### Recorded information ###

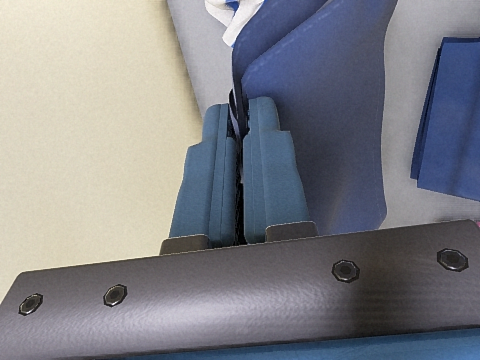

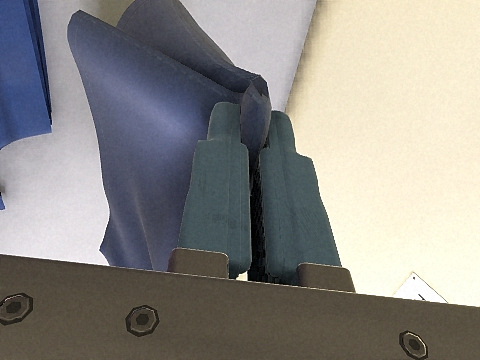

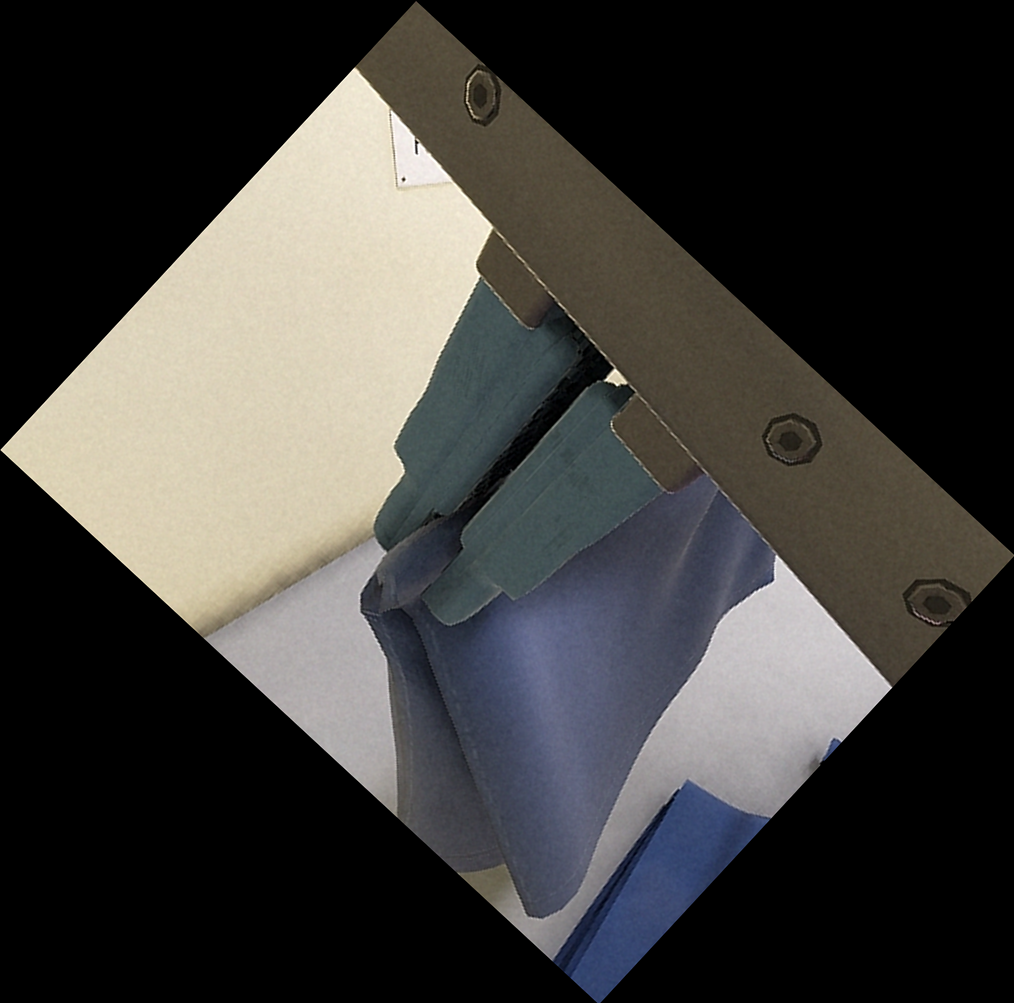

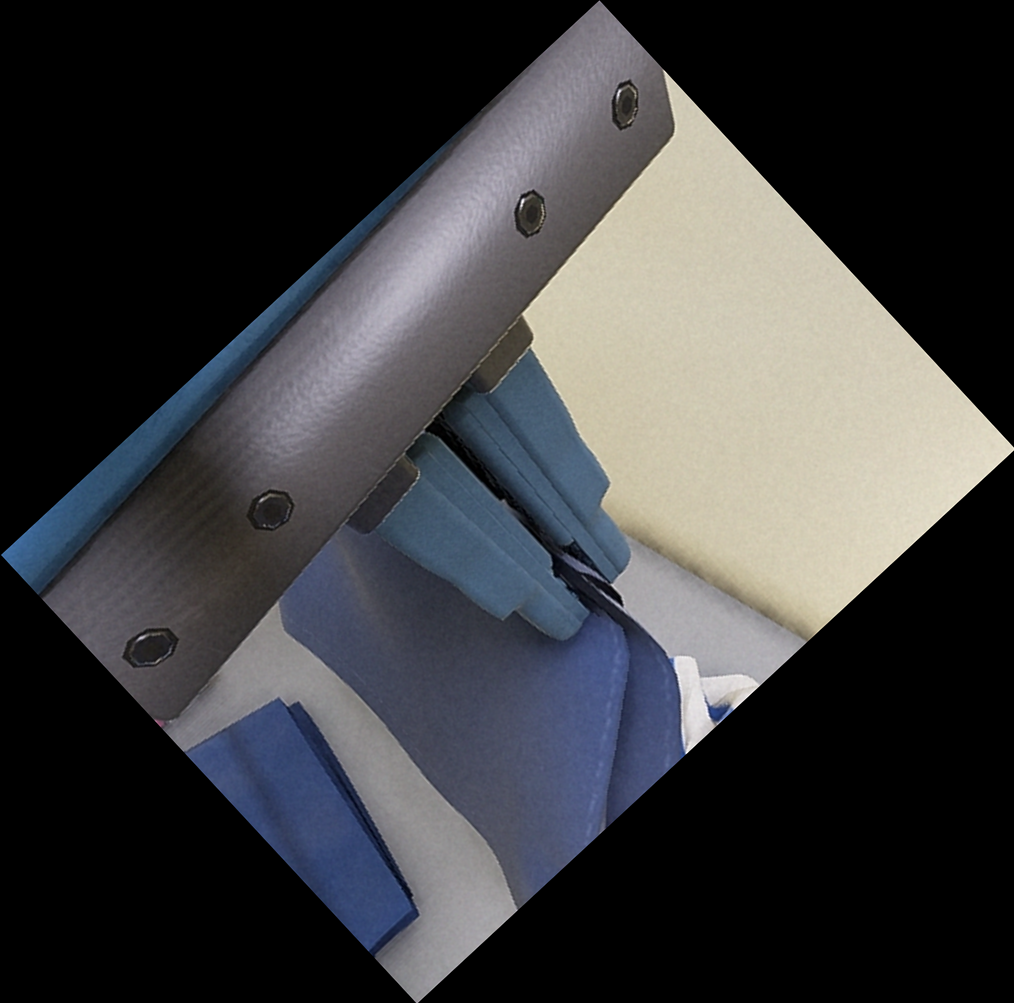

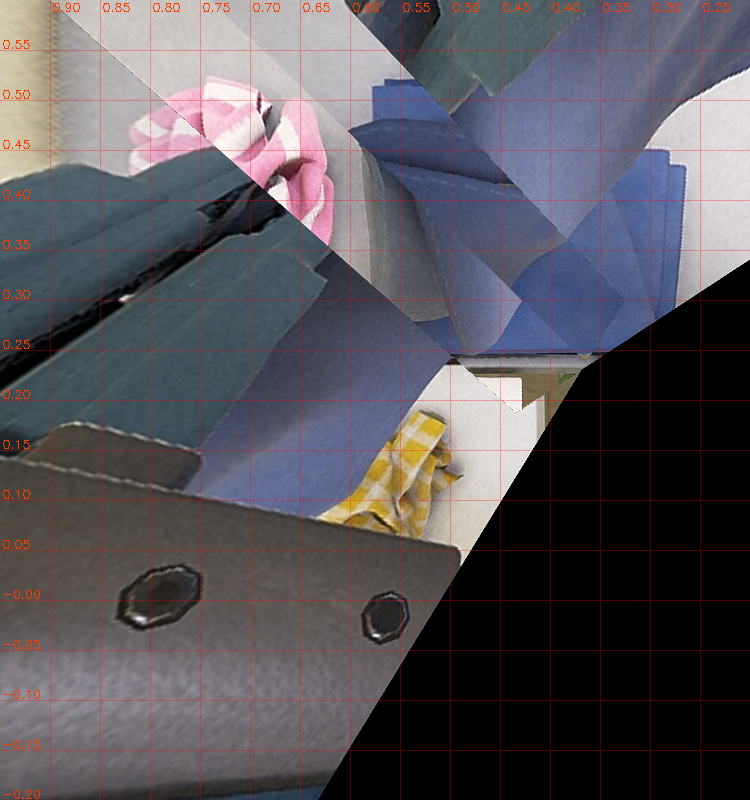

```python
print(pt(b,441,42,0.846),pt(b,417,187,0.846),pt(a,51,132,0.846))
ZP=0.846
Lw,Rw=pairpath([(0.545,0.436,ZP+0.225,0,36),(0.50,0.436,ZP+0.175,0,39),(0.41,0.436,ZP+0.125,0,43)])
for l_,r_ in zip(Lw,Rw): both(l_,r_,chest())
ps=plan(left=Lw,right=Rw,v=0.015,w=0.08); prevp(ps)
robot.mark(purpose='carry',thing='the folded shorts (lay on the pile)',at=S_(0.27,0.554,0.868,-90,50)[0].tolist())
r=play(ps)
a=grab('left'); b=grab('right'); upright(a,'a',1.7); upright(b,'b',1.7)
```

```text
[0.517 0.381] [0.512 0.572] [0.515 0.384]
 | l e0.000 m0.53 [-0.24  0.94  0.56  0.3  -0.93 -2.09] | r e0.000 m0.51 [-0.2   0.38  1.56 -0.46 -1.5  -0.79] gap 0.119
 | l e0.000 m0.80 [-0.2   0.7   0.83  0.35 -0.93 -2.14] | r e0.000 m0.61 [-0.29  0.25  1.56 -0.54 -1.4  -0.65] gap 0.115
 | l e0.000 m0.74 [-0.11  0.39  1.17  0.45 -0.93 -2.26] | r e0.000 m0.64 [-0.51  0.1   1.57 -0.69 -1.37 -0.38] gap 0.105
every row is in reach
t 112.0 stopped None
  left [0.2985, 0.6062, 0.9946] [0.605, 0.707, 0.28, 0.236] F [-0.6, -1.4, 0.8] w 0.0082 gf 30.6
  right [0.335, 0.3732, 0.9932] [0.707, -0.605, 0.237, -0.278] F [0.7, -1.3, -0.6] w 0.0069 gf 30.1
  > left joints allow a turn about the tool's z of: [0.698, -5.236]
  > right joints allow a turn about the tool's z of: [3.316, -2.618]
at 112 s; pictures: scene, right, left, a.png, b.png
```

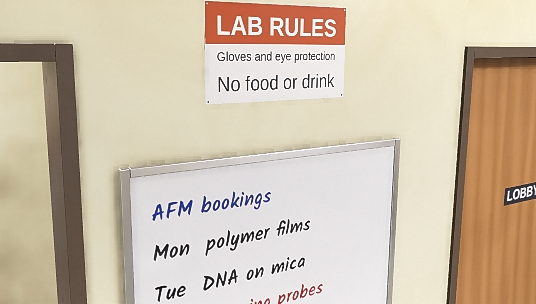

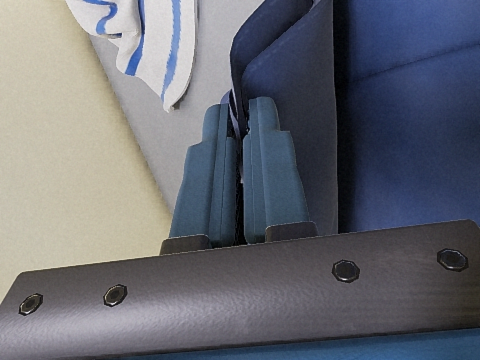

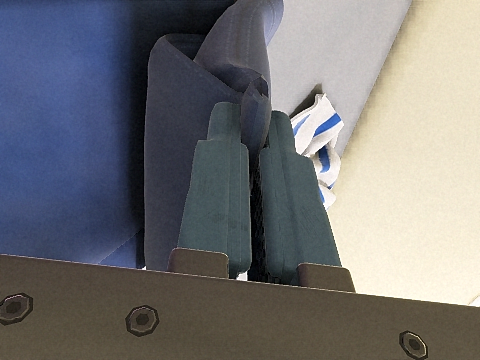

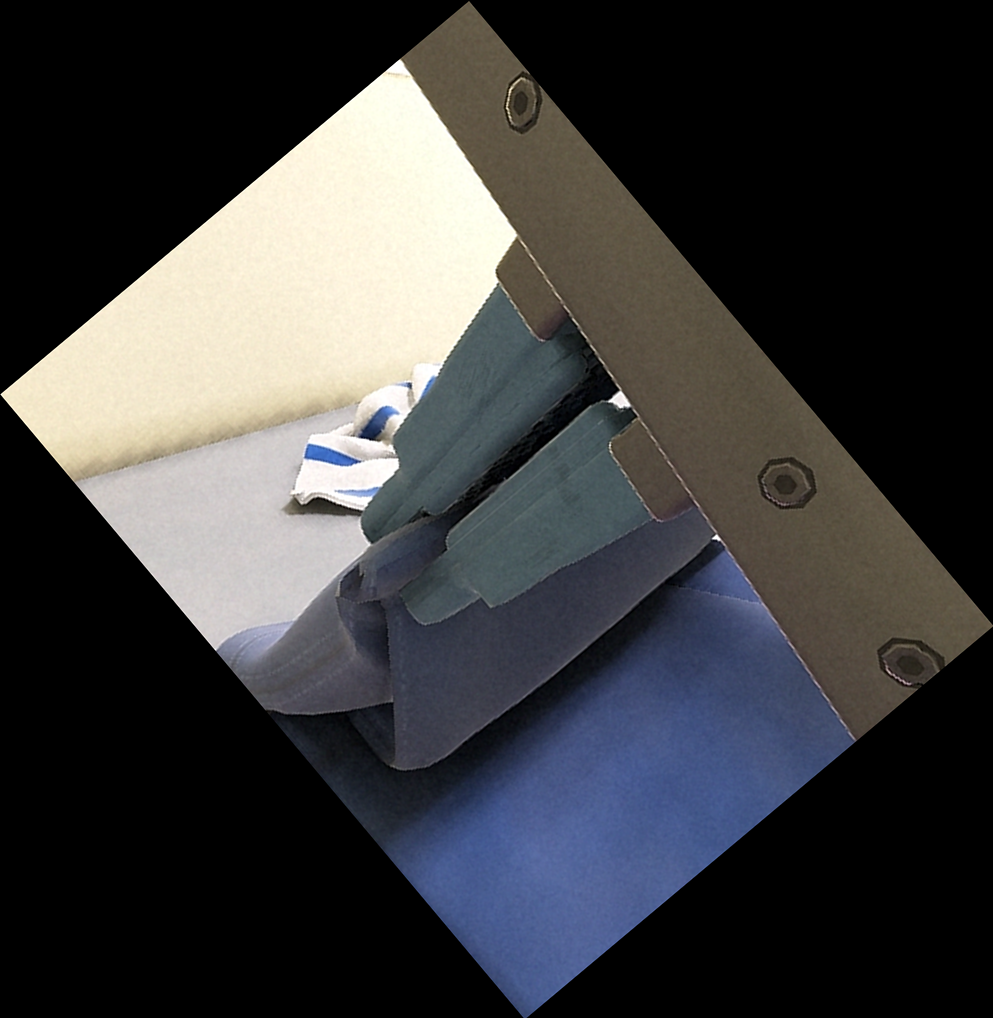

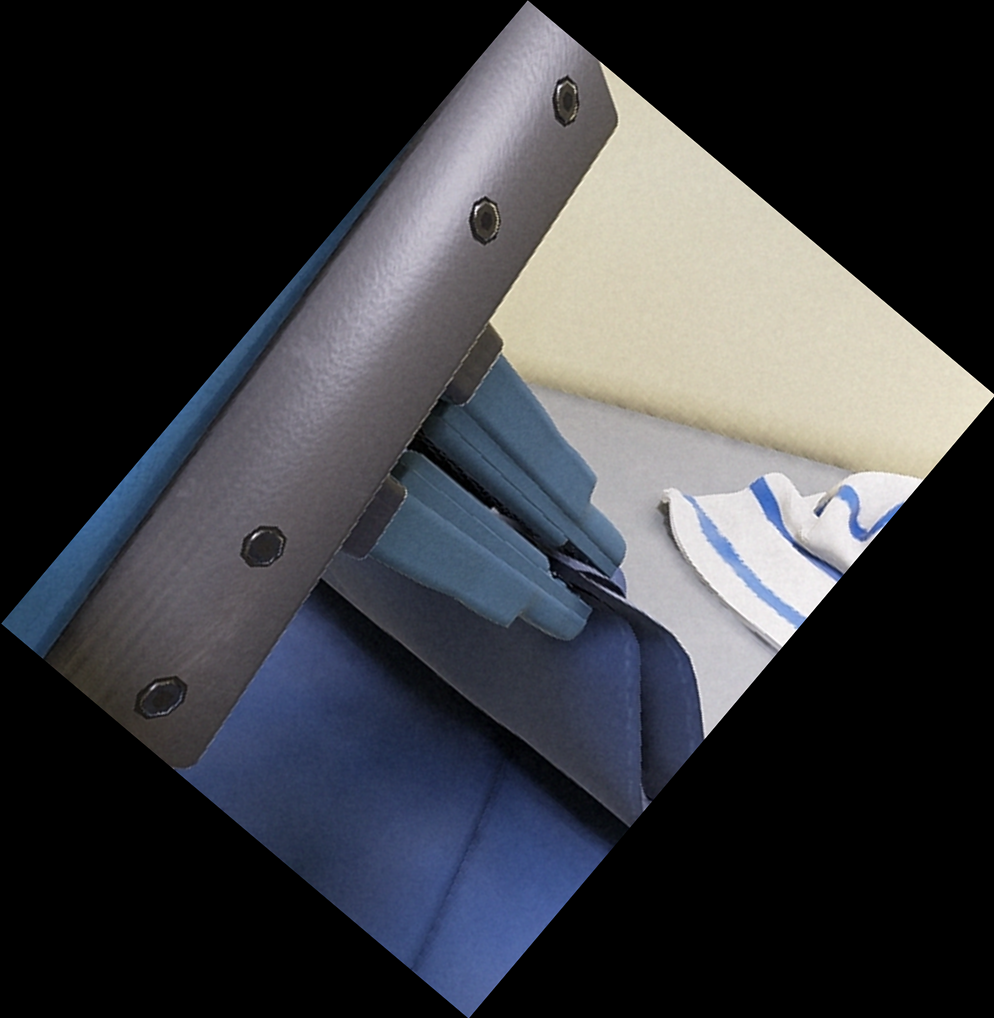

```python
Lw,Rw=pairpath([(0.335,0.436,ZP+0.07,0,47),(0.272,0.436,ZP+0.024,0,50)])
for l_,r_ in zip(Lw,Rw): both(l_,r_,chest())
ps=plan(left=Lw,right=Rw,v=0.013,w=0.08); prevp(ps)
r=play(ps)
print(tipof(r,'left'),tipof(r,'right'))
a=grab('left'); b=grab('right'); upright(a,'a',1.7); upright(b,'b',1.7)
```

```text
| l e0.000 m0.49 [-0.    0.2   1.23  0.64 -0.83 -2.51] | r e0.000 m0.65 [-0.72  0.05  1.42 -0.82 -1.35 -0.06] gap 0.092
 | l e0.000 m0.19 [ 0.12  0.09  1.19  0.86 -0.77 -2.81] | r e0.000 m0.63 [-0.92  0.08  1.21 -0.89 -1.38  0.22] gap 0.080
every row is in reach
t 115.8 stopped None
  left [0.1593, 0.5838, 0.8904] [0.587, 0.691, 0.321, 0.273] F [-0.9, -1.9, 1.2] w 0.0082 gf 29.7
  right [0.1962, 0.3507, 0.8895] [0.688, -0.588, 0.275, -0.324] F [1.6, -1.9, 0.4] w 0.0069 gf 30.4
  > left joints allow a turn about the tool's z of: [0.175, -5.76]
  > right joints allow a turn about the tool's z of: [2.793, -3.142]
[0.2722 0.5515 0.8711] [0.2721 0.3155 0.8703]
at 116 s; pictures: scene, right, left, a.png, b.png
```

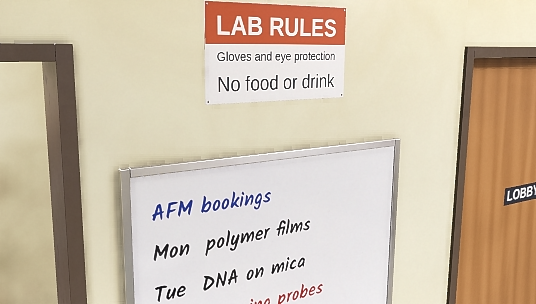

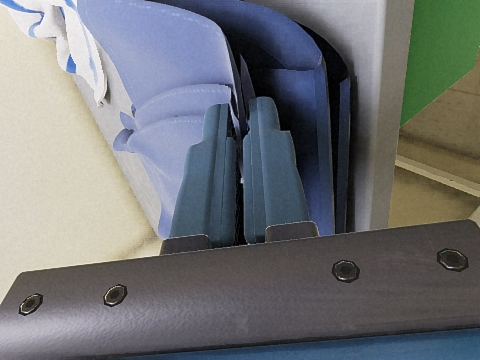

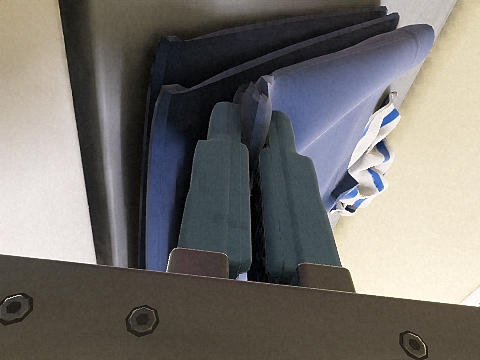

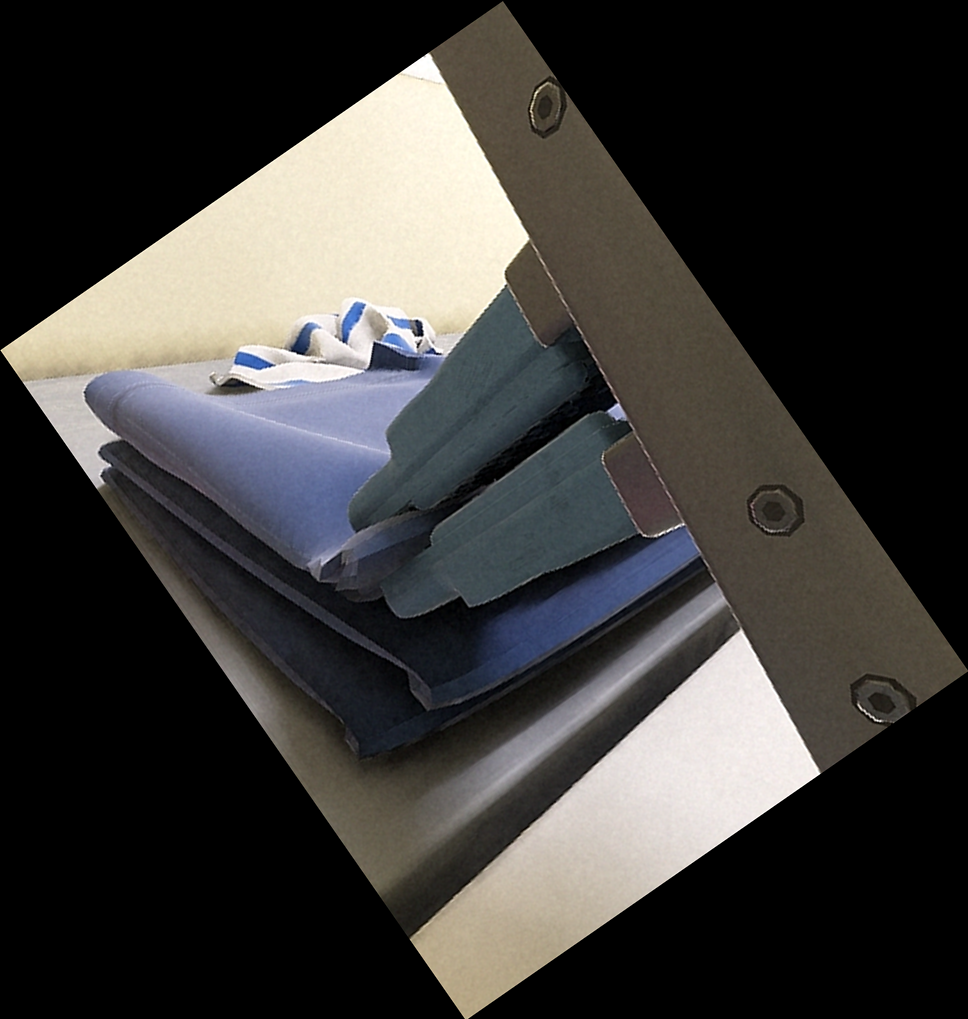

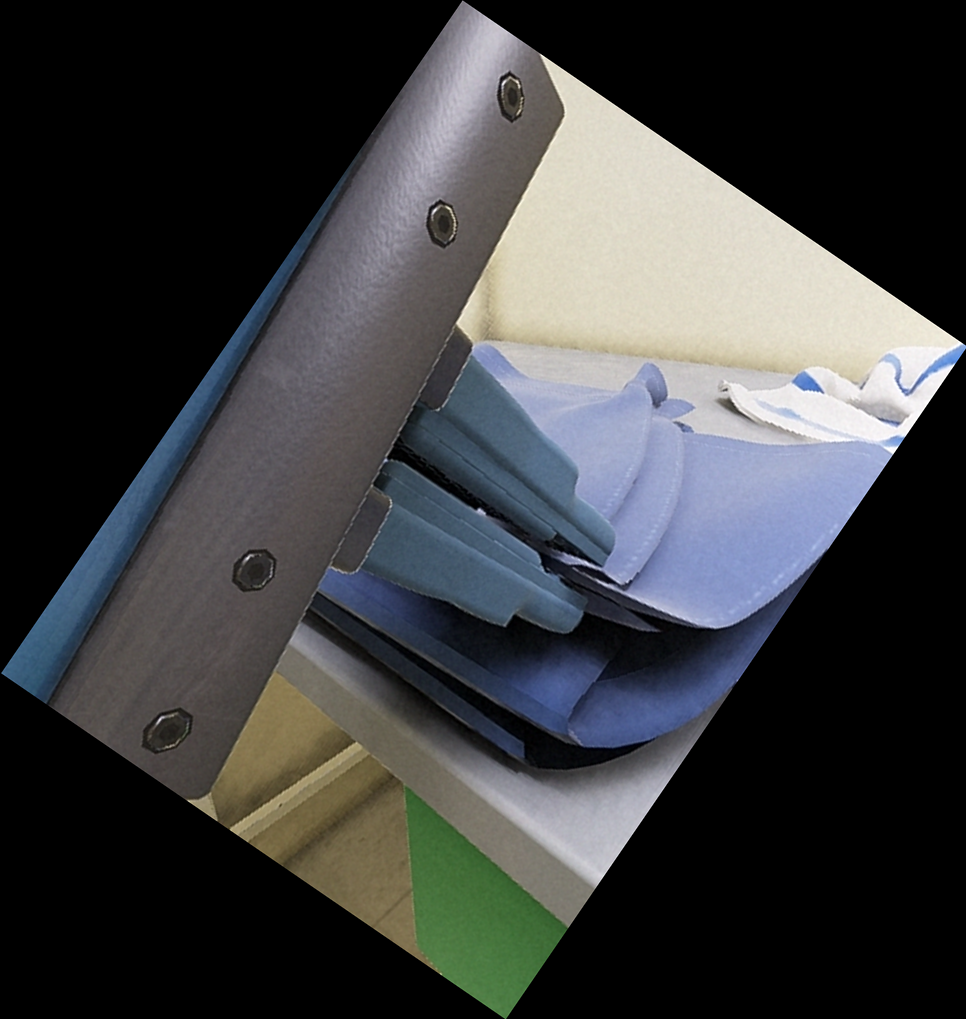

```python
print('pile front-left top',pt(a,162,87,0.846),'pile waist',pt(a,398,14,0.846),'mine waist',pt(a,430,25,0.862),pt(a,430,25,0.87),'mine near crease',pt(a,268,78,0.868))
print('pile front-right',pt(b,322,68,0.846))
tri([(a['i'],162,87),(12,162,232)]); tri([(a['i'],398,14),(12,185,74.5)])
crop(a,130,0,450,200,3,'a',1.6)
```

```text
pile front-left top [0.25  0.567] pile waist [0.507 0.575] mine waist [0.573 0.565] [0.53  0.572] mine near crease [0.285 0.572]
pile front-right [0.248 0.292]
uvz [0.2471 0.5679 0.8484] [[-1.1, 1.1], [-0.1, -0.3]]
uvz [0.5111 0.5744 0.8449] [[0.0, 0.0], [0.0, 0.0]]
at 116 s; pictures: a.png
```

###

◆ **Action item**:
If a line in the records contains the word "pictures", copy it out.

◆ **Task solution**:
at 112 s; pictures: scene, right, left, a.png, b.png
at 116 s; pictures: scene, right, left, a.png, b.png
at 116 s; pictures: a.png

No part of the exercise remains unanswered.